During our last conversation he was sad because he was "going to miss so much." He was right. I'm sad for him and for myself but I'm even sadder for Asa and Norah. They're missing out on having an amazing Pok Pok who would love them both so much. He was so proud of Asa and I can almost hear him laughing when I imagine telling him about the crazy, sweet, affectionate, and energetic toddler he has become. And Norah. Daddy would love how easygoing she is and her sweet smile. They deserve to know and love him and it is so unfair that they will grow up without him.
I'll just continue to tell them stories and show them pictures and hope that they feel a connection to him on some level. ...I suppose I can also continue to drink his share of lattes (in addition to mine of course), have an occasional Corona, support TX musicians, always adopt shelter pets, and dress Norah in outfits with pink flamingos plastered on them. All of these things will make me smile because they would make him smile. :)
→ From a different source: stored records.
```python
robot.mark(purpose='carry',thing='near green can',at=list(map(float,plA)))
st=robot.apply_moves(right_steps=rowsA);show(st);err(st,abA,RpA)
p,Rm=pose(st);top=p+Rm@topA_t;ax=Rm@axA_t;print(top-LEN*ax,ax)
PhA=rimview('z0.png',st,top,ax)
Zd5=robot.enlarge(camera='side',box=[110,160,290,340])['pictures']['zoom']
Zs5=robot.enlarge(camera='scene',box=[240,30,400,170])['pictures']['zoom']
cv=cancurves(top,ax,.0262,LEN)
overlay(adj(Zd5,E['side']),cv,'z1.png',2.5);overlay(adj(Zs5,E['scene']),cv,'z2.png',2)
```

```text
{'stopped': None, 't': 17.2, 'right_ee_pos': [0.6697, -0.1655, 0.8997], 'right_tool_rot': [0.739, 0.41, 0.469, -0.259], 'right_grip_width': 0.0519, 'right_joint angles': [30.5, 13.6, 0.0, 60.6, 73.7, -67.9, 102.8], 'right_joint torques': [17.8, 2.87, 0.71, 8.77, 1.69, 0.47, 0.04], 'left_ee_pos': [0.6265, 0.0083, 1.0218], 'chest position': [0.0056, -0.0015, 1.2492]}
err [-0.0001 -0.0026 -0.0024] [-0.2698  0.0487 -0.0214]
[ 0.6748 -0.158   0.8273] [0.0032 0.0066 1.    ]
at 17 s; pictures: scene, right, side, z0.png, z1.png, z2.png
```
The anniversary of my mom's death is ALWAYS a hard day. And as you said, we ALL get shortchanged by the loss of a parent too soon....when they had so much life left to live! Although Ellie has some actual memories of my mom, I've told enough stories about Nona that Lily & Lucy now speak as though they have memories of her, too (she died when they were less than 3 months old). The girls know all sorts of things about Nona, and often will comment on things they think Nona would have really liked (e.g., "Nona would have loved that big, bright moon!"). All that is to say keep telling those stories and showing the kiddos pictures of your dad...it's working, I promise. Love to you, Amy!